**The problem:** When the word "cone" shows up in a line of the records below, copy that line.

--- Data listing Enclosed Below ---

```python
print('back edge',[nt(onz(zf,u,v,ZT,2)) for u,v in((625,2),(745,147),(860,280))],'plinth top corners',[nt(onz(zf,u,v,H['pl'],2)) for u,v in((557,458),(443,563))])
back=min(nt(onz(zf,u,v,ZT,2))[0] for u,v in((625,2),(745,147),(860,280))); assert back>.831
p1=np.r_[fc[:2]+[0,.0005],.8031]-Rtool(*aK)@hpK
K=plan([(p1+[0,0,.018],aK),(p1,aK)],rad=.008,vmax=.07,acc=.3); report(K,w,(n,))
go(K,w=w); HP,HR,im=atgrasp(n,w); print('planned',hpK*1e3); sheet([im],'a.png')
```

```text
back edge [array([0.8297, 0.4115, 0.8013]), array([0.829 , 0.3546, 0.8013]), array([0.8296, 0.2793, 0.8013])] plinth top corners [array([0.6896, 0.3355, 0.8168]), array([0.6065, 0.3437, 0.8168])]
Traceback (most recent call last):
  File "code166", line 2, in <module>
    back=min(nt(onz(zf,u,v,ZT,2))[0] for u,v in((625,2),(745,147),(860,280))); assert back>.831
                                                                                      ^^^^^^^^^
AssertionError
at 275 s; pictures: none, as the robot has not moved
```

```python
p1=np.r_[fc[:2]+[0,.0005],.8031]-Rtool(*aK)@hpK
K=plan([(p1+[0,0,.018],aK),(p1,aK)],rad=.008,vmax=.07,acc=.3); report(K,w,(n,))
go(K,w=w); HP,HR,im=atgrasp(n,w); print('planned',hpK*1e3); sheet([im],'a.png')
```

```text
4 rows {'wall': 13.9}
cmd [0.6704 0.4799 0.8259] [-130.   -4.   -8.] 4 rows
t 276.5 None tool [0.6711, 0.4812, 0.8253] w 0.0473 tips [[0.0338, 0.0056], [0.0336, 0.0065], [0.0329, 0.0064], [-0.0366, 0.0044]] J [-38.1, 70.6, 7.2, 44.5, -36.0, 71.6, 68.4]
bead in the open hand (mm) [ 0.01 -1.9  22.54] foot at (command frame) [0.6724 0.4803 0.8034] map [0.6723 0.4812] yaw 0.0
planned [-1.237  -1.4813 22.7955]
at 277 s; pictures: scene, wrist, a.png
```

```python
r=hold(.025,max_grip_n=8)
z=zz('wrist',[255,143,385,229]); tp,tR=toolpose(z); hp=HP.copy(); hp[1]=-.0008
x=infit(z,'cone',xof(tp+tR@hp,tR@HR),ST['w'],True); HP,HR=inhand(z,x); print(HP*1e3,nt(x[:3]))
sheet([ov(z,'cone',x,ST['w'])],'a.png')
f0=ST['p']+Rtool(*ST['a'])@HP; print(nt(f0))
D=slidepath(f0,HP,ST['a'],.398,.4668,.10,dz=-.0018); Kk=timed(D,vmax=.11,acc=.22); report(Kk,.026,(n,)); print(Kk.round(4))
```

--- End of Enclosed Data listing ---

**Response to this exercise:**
x=infit(z,'cone',xof(tp+tR@hp,tR@HR),ST['w'],True); HP,HR=inhand(z,x); print(HP*1e3,nt(x[:3]))
sheet([ov(z,'cone',x,ST['w'])],'a.png')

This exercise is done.